Based on your investment objective, mutual funds can be classified as follows:

  • Equity Linked Savings Scheme: This type of mutual fund allocates 80% or more of its corpus to equity stocks. Investments in ELSS are eligible for tax deduction to the tune of Rs. 1,50,000 (under Section 80C of the Income Tax Act, 1961). 
  • Growth fund: Mutual funds that invest in entities with high growth prospects are termed as growth funds. Owing to the potential for high returns, the corresponding risk for such funds is also high. 
  • Money market fund: This type of mutual funds invest in fixed-income money market securities. The salient features of a money market fund are low risk, short tenure, and fixed returns. 
  • Liquid fund: Investments in this type of mutual fund are allocated to highly liquid debt instruments with a maturity lower than 90 days. 
  • Pension fund: Designed specifically for people looking to plan their retirement, pension funds are aimed at building a substantial corpus over a period of time through investments in diversified asset classes. Such funds usually have a long lock-in period. 
  • Capital protection fund: This type of mutual fund invests in a combination of debt and equity instruments, with a higher weightage assigned to the former. The primary aim of a capital protection fund is to protect the principal amount invested by an investor. 
  • Income fund: Aimed at ensuring capital appreciation and moderate to high returns for investors, income funds invest in highly credible debt instruments, for instance, government bonds and corporate bonds. 
  • Gold funds: As its name suggests, this type of mutual fund invests in gold through a Gold Exchange Traded Fund (ETF). By opting for a gold fund, you can invest in the precious metal without having to physically purchase and store it. 
  • Fixed maturity fund: Available only through a New Fund Offer, fixed maturity funds are one of the types of mutual funds in India. These low-risk funds invest in debt securities carrying the same maturity as that of the fund. 
  • Fund of funds: This type of mutual fund invests in other mutual funds, thereby enabling investors to diversify their investment portfolio and moderate their overall risk exposure. 
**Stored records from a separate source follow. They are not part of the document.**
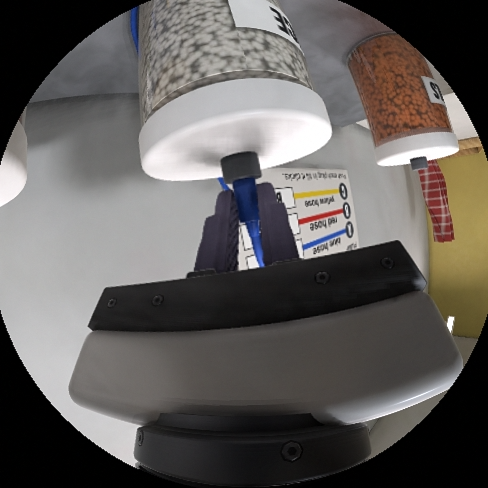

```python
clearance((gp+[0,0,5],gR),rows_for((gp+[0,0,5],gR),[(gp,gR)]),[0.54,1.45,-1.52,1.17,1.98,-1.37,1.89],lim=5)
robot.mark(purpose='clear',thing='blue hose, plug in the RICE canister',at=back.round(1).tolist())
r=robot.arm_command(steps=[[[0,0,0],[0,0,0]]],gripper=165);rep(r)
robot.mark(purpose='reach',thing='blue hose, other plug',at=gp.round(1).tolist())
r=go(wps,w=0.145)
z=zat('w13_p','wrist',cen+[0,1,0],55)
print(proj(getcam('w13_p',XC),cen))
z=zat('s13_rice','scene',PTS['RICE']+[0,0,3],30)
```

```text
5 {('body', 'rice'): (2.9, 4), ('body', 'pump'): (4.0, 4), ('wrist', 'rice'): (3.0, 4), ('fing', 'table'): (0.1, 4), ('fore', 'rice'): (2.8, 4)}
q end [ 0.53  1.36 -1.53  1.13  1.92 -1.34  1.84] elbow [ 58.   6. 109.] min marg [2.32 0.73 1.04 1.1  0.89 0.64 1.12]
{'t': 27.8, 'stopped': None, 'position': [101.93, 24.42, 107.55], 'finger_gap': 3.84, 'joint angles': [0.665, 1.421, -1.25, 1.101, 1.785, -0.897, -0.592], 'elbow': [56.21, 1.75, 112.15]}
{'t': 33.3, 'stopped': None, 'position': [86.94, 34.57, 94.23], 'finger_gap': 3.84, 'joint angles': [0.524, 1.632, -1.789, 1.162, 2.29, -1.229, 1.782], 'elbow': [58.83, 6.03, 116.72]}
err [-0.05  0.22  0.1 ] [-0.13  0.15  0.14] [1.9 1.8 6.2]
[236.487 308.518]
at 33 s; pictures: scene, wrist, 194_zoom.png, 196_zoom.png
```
Different types of mutual funds categorised by degree of risk 

There are different types of mutual funds, depending on how much risk they entail, namely:

  • Low risk funds: Such mutual funds invest in extremely credible fixed-income securities which carry minimal risk and moderate returns, for instance government bonds and bonds of highly rated companies. 
  • High risk funds: This type of mutual funds invests in high risk securities such as equity stocks and debt instruments carrying a high degree of risk. 
  • Medium risk funds: Characterised by a balance between risk and return, medium risk funds invest in securities carrying a moderate degree of risk. Such funds usually invest in various asset classes to reduce the overall risk exposure of investors. 

To sum it up 

Depending on your investment objectives, investing timeline, preferred degree of risk exposure, and desired liquidity, you can choose the ideal mutual funds to add to your investment portfolio. You can invest in different types of mutual funds in India online and save time and effort in the process.

Disclaimer: Investments in the securities market are subject to market risk, read all related documents carefully before investing.

This content is for educational purposes only. Securities quoted are exemplary and not recommendatory.